The list in the article is long, and also includes the names of activists and journalists who have in recent years traveled to Georgia for work, conferences, meetings, and health treatments.

The authors of the pro-government article claimed that these were just false pretexts to disguise the travellers’ actual goals of securing money and instructions to subvert the Azerbaijani state.

Another name mentioned in the article is that of Gozel Bayramli, a deputy chairman of the marginalized opposition party Popular Front. On May 25, she was detained at the Georgia-Azerbaijan border and placed in pretrial detention for three months following her return from Georgia, where she went for medical treatment.

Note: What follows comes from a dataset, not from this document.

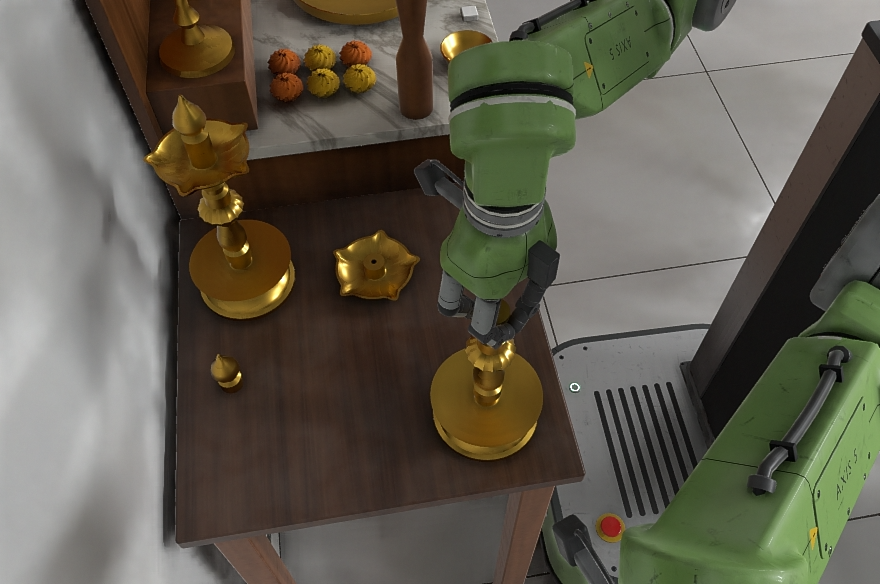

Similarly to Mukhtarli, Bayramli stands accused of committing smuggling offences, after border police claimed to have found an undeclared $12,000 in her bag.

On May 23, yet another Azerbaijani native, Farman Jeyranov, was arrested [19] in Georgia following a Tbilisi court order, and sentenced [20] to two months in pretrial detention on charges of surgical fraud and concealing information considered to pose a threat to human life.

A doctor by profession, who helped found clinics in both Baku and Tbilisi, Jeyranov relocated to Georgia several years ago. It is believed his arrest came following pressure on Georgian authorities exerted by the Azerbaijani state. He will hope to avoid extradition.

A Caucasus democracy?

The role of Georgia, a country with aspirations to join the European Union and Nato, in Mukhtarli's disappearance, remains something of a Christie-like mystery.

Speaking to a local news outlet [22] two days after Mukhtarli's abduction and under pressure from rights organizations who had rallied in Tbilisi [23], Georgian President Giorgi Margvelashvili acknowledged that the “disappearance of a person is a serious challenge to our statehood and sovereignty.”

Minister of Internal Affairs Giorgi Mgebrishvili meanwhile dismissed any wrongdoing and claimed that, “Georgia’s law enforcement agencies have nothing to do with this version of the case, nor can they have any connection with it.”

That seems unlikely, if not completely impossible. But if Mgebrishvili's claim is true, a formal note of diplomatic protest addressed from Tbilisi to Baku might go some way towards assuaging the increasing safety concerns of the other Azerbaijani exiles still living in Georgia.